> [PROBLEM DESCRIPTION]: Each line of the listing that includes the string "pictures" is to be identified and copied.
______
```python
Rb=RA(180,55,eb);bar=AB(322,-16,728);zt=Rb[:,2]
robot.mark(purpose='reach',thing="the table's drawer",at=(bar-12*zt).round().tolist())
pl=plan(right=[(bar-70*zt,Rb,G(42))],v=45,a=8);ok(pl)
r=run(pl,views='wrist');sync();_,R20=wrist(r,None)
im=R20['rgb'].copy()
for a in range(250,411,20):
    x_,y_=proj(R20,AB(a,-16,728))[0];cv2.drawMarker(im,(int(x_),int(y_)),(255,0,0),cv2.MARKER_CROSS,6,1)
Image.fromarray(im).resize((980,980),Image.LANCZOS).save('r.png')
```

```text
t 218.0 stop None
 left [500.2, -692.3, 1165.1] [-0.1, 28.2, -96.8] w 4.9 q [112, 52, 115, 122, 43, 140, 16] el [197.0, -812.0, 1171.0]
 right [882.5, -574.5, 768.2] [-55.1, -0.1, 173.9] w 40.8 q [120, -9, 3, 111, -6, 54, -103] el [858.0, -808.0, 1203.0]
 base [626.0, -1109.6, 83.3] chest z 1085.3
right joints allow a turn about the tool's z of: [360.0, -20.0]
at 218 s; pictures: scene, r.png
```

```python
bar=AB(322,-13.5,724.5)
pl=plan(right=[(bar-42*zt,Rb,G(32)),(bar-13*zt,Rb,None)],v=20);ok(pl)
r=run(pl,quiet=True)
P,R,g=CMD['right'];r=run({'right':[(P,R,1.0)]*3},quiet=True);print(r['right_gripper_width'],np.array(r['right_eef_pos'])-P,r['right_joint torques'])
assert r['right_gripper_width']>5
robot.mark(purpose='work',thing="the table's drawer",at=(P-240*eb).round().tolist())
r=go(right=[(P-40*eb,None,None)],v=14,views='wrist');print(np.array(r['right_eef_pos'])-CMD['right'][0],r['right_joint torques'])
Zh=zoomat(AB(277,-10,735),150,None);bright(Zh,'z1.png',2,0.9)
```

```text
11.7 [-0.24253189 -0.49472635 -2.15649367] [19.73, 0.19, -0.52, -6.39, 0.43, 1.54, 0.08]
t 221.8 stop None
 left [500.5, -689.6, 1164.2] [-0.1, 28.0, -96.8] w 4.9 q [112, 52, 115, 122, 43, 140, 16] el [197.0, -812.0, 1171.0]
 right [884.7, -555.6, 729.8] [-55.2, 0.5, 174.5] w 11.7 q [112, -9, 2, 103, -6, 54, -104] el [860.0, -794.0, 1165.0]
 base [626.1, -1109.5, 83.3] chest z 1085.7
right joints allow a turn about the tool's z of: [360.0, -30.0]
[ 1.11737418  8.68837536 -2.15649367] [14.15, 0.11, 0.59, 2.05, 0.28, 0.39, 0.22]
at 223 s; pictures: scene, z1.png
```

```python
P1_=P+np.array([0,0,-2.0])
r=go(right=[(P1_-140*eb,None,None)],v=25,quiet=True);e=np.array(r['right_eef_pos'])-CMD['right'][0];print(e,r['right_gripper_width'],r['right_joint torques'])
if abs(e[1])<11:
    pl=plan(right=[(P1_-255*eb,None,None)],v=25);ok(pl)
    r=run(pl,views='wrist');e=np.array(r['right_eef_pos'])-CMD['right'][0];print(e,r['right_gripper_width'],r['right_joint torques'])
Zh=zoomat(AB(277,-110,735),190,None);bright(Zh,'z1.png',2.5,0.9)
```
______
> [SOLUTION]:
at 218 s; pictures: scene, r.png
at 223 s; pictures: scene, z1.png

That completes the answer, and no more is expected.